SAD launches campaign to save Bhullar from gallows

Chandigarh, Punjab: The SAD may have turned secular under its president Sukhbir Singh Badal, but the Sikh or Panthic agenda remains at the core of its being. And it is because of this that the party has launched an initiative to save Devinder Pal Singh Bhullar from the gallows.

The SAD has time and again resurrected the Panthic agenda. Even now while pleading for clemency for Bhullar, it wants to come across as a party that cares for the Sikh community. In fact, sources say there is no option before the SAD. The party has kept the 1984 Sikh Genocide issue alive 25 years after the tragedy and still uses it to attract votes during successive elections. As such the demand for commuting the death sentences of Bhullar and also that of Beant Singh assassin Balwant Singh Rajoana into life imprisonment have become Sikh issues.

The Sikhs in Punjab feel that the ‘special circumstances’ in which the crimes took place should be taken into account and that both the activists be saved from the gallows. The case for saving Bhullar has become stronger in Punjab in the wake of the stand taken by the presiding judge of the apex court as well as reports of Bhullar’s poor mental condition.

In such a situation there is no option before the SAD but to mount a campaign in favour of Bhullar.

This takes care of Panthic sentiments and is likely to help the party garner Panthic votes in the forthcoming elections.

Sources said the SAD is keen to guard its Panthic turf and more so in recent years.

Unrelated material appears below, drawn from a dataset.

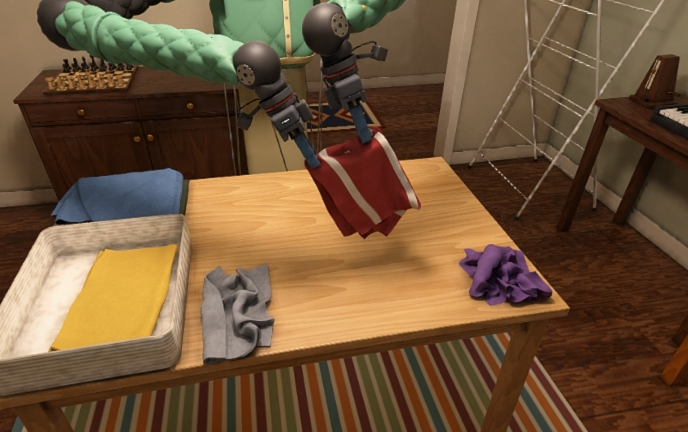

It saw its popularity in the Sikh heartland of Malwa suffer after former Punjab Congress chief Capt Amarinder Singh competed with the Akalis on being more ‘Panthic’ than them.

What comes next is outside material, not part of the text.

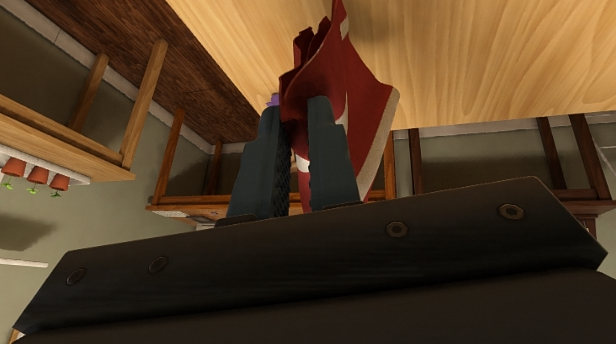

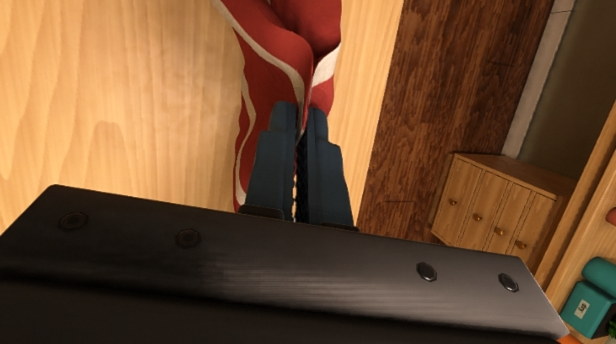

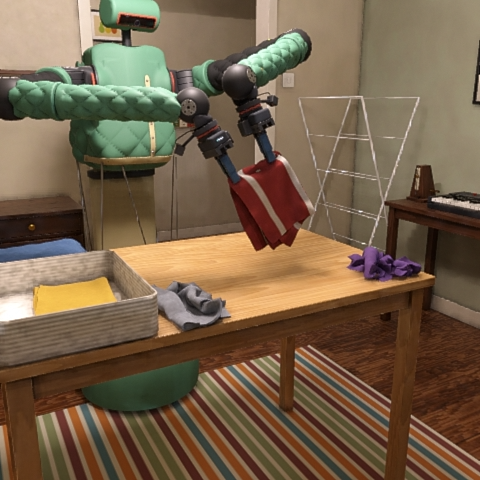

The SAD believes that the secular nature of the People’s Party of Punjab (PPP) ensured that the Panthic vote did not drift away from the party in the last assembly elections.

With Punjab Pradesh Congress Committee chief Partap Singh Bajwa not keen on a Panthic agenda, the SAD feels it can hold on to the Sikh votes by taking up Sikh issues.

The SAD has moved carefully to win over several Sikh organisations to its fold in the past five years to consolidate its Panthic vote. It has won the support of the radical Damdami Taksal disputed head Dhumma, leader Jasbir Singh Rode and prominent human rights lawyers in Chandigarh. Those opposed to it, including Simranjit Singh Mann and Daljit Singh Bittu, have been marginalised.

However, the SAD is walking a thin line. While it wants to make political capital of Sikh issues, it has to ensure that law and order in the state is not disturbed.

As a source put it: “Anyone can take the lead, garner sympathy for a cause and also get votes. If despite this Bhullar and Rajoana are hanged, the onus can be put on somebody else, leading to a potentially violent situation in the state.”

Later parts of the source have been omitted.